Gustave Courbet & The Allegory Of The Studio

In 1855, three of Gustave Courbet’s paintings were rejected by the Exposition Universelle, something which Courbet took as a personal affront. It was, after all, the single largest exhibition in the history of the salon with a projected attendance numbering in the hundreds of thousands. In retaliation Courbet erected and promoted an exhibition all of his own, situated just across the road from the Exposition itself. It was called the Pavillion of The Real and inside the public were treated to over forty paintings by Courbet. Among them was a painting was called ‘L Atelier’ or ‘The Painter’s Studio: A real allegory summing up seven years of my artistic and moral life’ (1855).
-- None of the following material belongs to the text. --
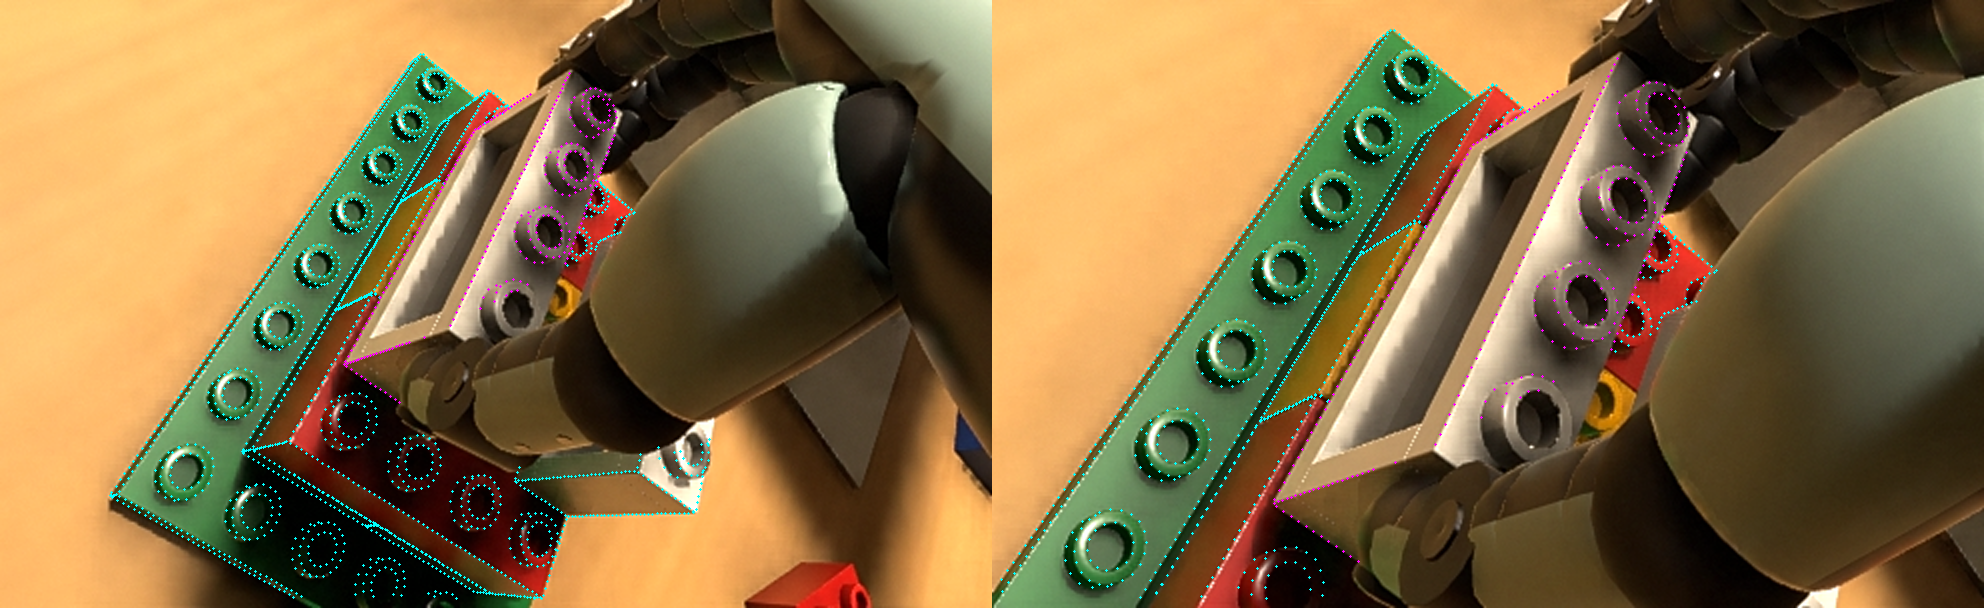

The artist’s studio is today considered a genre in its own right. It is a genre which lends itself well to allegory in that it offers a means of representation of the practice of art and offers up the artist as a personification of that practice. Variations of this genre can be informative illustrations of arts changing social history, the artist’s professional character and his production in relation to a market economy. Common features include introspective self-portraits such as Gericault’s ‘Portrait of an Artist in his Studio’, or the gallery of a dealer/connoisseur such as we find in ‘The Artist’s Studio’ by Amelie Legrand de Saint-Aubin. Images of poverty, power, fame, success and failure occur alongside images of the artist’s technical and iconographical resources. Sometimes we see the artist as he wishes to be seen; other times he sees us seeing him. In the paintings of Vermeer and Velasquez the studio is a site of encounter, between the artist and his model as well as other value systems. In the work of Braque, Matisse and Picasso, the studio is a metaphor for the psyche, a private world of individual creative passions. […]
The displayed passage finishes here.